Le secteur technologique représente aujourd’hui un tiers du S&P 500, et les Magnificent Seven concentrent à eux seuls près de 35% de l’indice américain et un quart du MSCI World. Sur le plan de la concentration capitalistique et de l’intensité d’investissement, le parallèle avec 2000 est direct.
À cela s’ajoute la même asymétrie temporelle. Entre 2019 et 2026, la TFP américaine progressait de 2,1% en moyenne annuelle, comme durant les années 1990. Toujours selon le Bureau of Labor Statistics, la TFP décélère depuis trois ans (2023 : +1,7%, 2024 : +1,6%, 2025 : +0,8%).
Tant que cet écart n’est pas résolu, la thèse IA reste en attente de confirmation macroéconomique et la tension entre valorisation boursière et réalité s’accentue.
Des différences qui comptent
Plusieurs éléments distinguent toutefois 2026 de 2000, et ils ne sont pas négligeables. Les Magnificent Seven affichent des marges nettes moyennes autour de 28%, contre 16% pour les leaders tech en 2000 – dont une part importante était purement déficitaire. Le P/E forward de l’ensemble est proche de 24 fois, contre 52 fois au sommet de 2000; Nvidia se traite autour de 40 fois, là où Cisco a atteint 200 fois. Le financement des hyperscalers vient majoritairement de leur free cash-flow opérationnel. Bien que du financement circulaire soit également observé, le boom télécom de la fin des années 1990 reposait plus largement sur du vendor financing (Lucent, Cisco et Nortel finançant leurs propres clients), un schéma de Ponzi industriel qui s’est effondré dès que les flux d’investissement ont ralenti. Enfin, là où la fibre optique de 2000 est restée largement inutilisée, la demande pour la capacité de calcul IA dépasse aujourd’hui l’offre: Microsoft a publiquement reconnu un carnet d’ordres Azure de 80 milliards qu’elle ne peut pas livrer faute d’électricité.

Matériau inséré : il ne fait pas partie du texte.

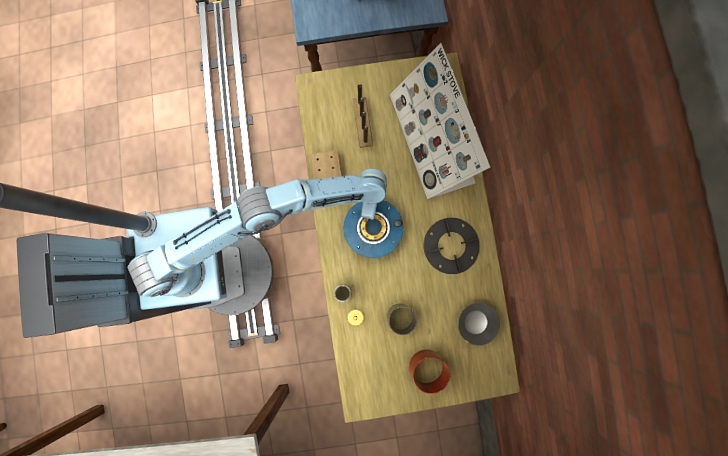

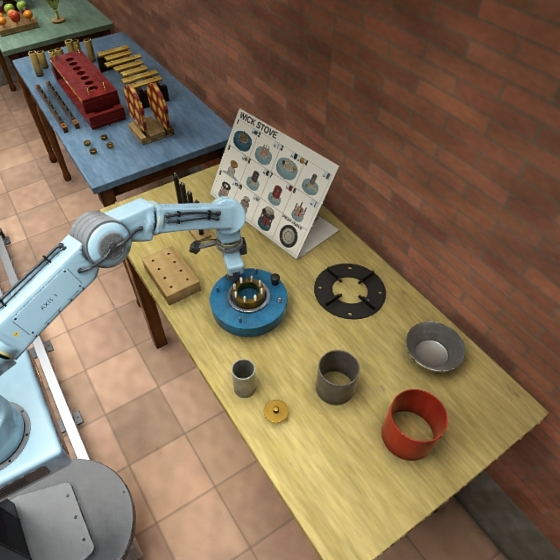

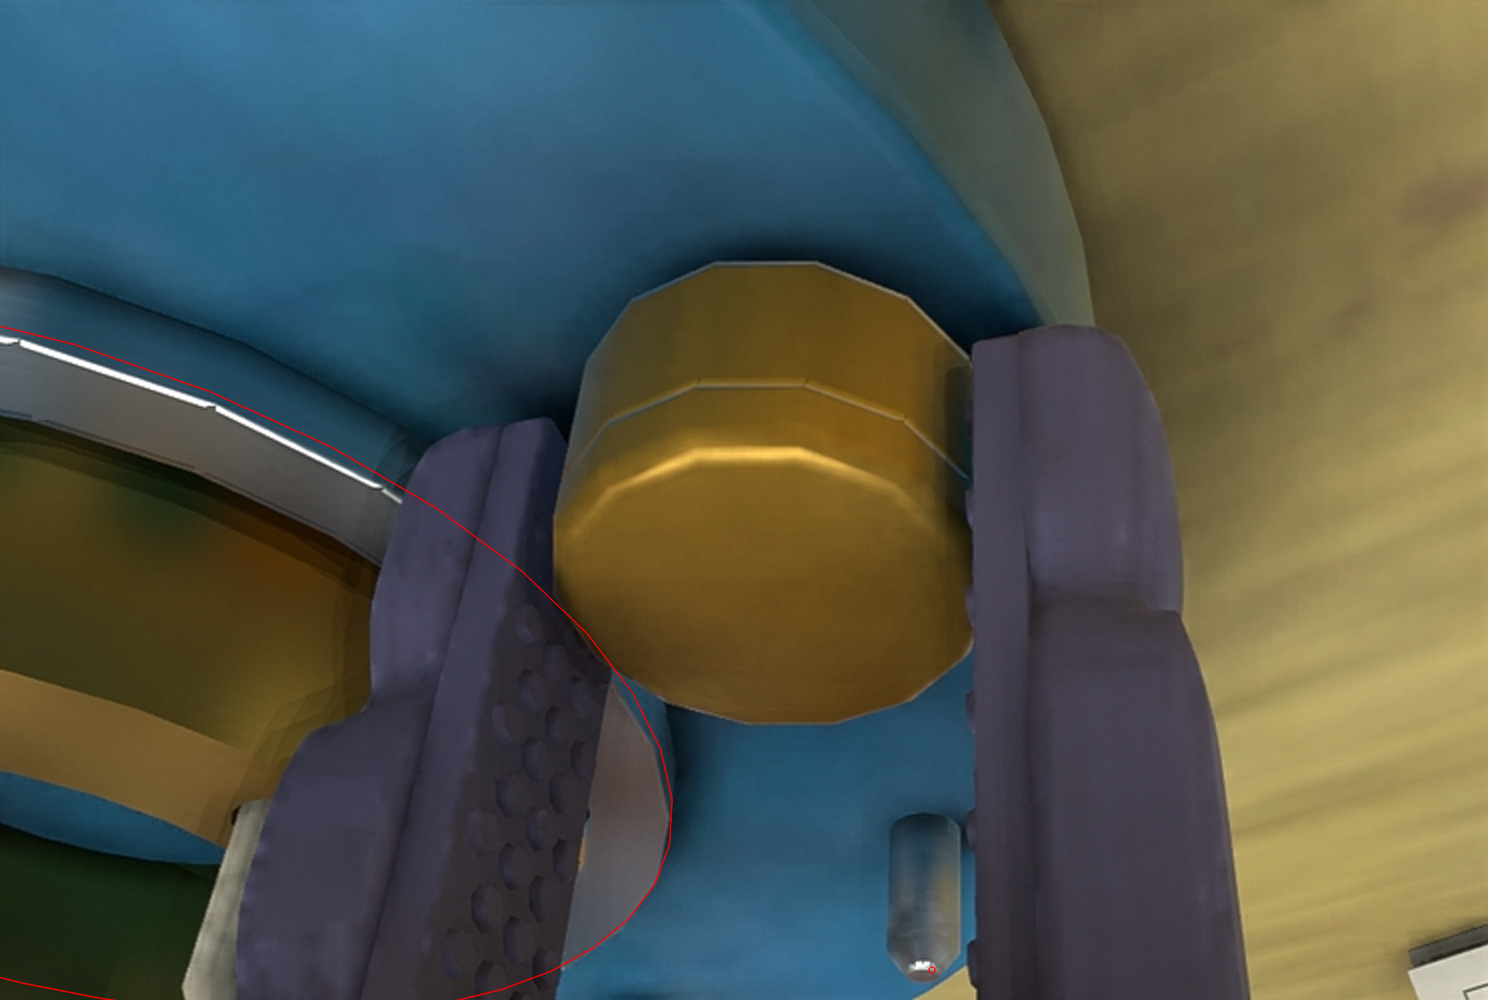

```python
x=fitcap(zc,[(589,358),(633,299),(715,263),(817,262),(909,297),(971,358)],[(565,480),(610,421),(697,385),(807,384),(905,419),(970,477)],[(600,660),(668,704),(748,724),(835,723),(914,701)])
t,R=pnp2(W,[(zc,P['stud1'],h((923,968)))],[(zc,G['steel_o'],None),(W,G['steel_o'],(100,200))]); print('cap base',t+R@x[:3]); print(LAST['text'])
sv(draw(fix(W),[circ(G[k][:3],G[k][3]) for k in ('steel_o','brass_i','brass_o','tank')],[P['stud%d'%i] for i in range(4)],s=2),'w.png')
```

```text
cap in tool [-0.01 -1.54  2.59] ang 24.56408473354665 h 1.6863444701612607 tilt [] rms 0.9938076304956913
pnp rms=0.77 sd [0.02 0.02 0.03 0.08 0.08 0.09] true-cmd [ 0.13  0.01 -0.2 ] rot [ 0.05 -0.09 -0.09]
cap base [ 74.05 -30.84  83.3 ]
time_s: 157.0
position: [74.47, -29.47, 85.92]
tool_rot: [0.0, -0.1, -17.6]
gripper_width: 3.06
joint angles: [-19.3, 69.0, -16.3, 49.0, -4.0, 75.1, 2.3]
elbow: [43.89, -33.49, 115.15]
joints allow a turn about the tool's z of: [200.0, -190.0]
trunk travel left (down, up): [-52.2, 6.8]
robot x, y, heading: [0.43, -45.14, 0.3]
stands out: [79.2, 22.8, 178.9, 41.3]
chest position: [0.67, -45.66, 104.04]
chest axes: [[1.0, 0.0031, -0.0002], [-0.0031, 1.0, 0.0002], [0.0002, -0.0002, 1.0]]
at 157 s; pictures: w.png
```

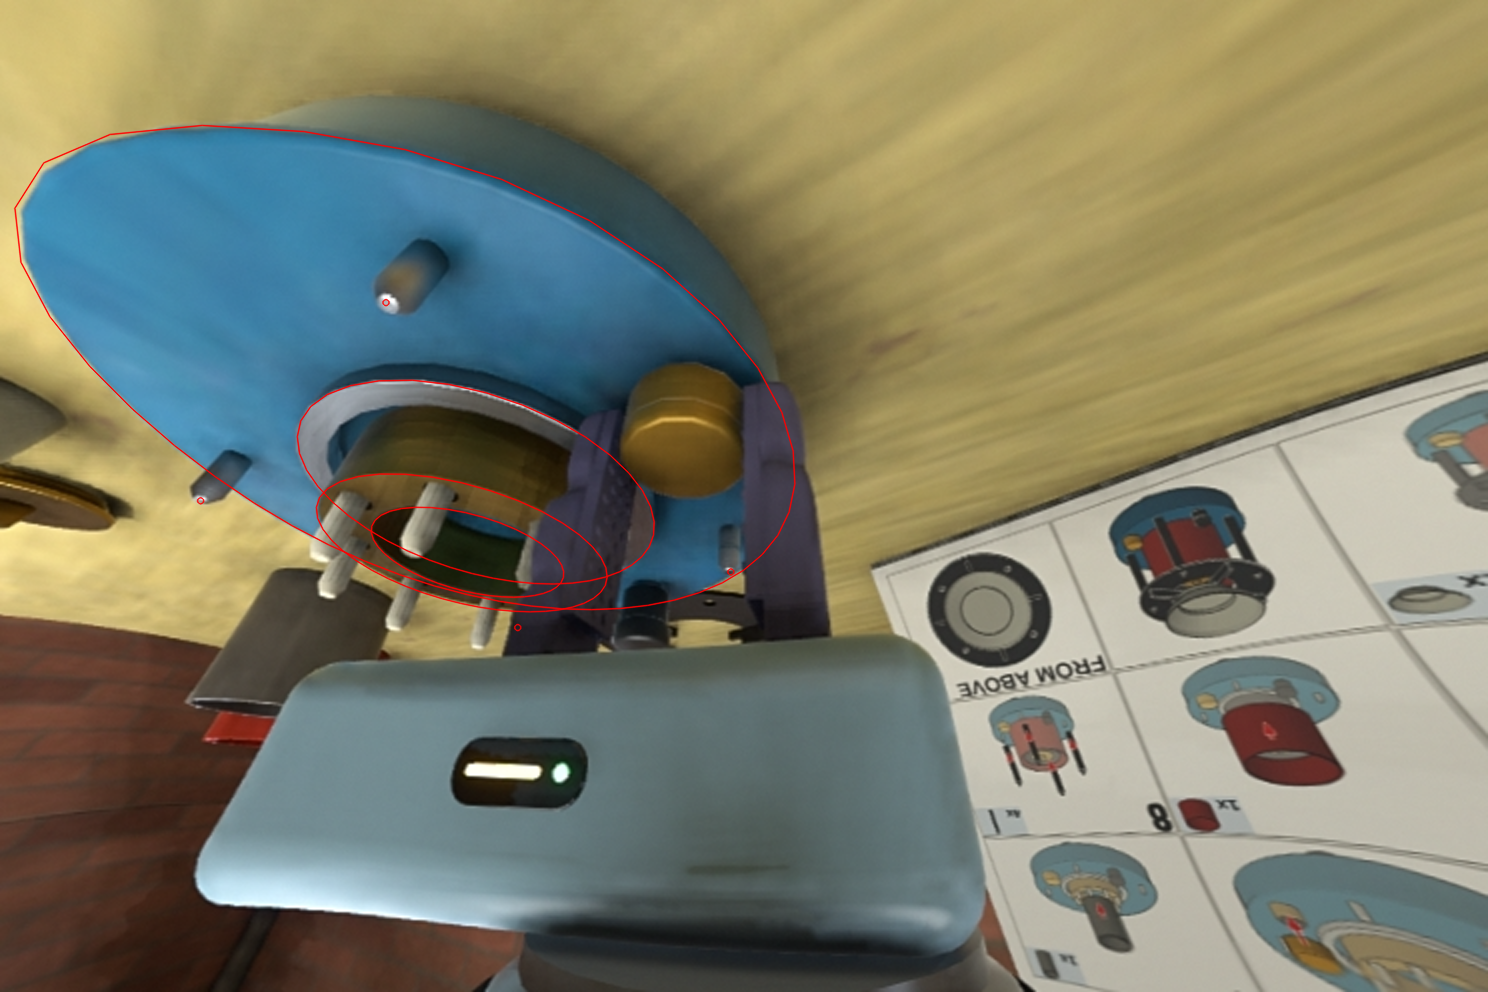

Le contraste est réel. Toutefois, ces fondamentaux plus favorables ne protègent pas du risque de timing. Le risque que portent les valorisations actuelles n’est pas que l’IA soit un mirage – c’est que ses gains de productivité, comme ceux de l’internet, prennent du temps à se matérialiser dans les chiffres macroéconomiques, pendant que les marchés en exigent la confirmation à un horizon plus court. Une compression de multiple peut très bien se produire alors même que les bénéfices continuent à croître. C’est exactement ce qui s’est passé en 2000-2004.
Le piège silencieux des portefeuilles passifs
Pour un investisseur, ce risque est largement implicite et minimisé. Prenons l’exemple du MSCI world comme portefeuille actions mondial passif. Celui-ci est constitué de près de 70% de titres américains, dont 25% dans les Magnificent Seven, soit 17 à 18% du portefeuille global concentré dans sept entreprises. La diversification géographique apparente du MSCI World est en grande partie une illusion et sa diversification sectorielle l’est encore davantage.
Oui à l’IA, mais intelligemment
Premièrement, mesurer explicitement l’exposition aux Magnificent Seven, lignes par lignes, y compris dans les mandats indiciels car le chiffre dépasse fréquemment ce que l’investisseur suppose. Deuxièmement, considérer les versions equal sector weighted ou diversified sector weight des grands indices comme outils de plafonnement mécanique de la concentration, sans renier l’exposition au thème. Troisièmement, intégrer des amortisseurs dont la performance ne dépend pas du calendrier de la productivité IA: qualité défensive européenne et suisse, infrastructures cotées, or, et une exposition au franc dont le rôle d’amortisseur en cas de stress sur les actifs risqués reste solide.
Le précédent internet ne dit pas que l’IA va échouer, au contraire. Il dit que les investisseurs qui ont gagné sur cette révolution sont ceux qui ont eu la sagesse de revoir leur allocation lorsque tout allait bien.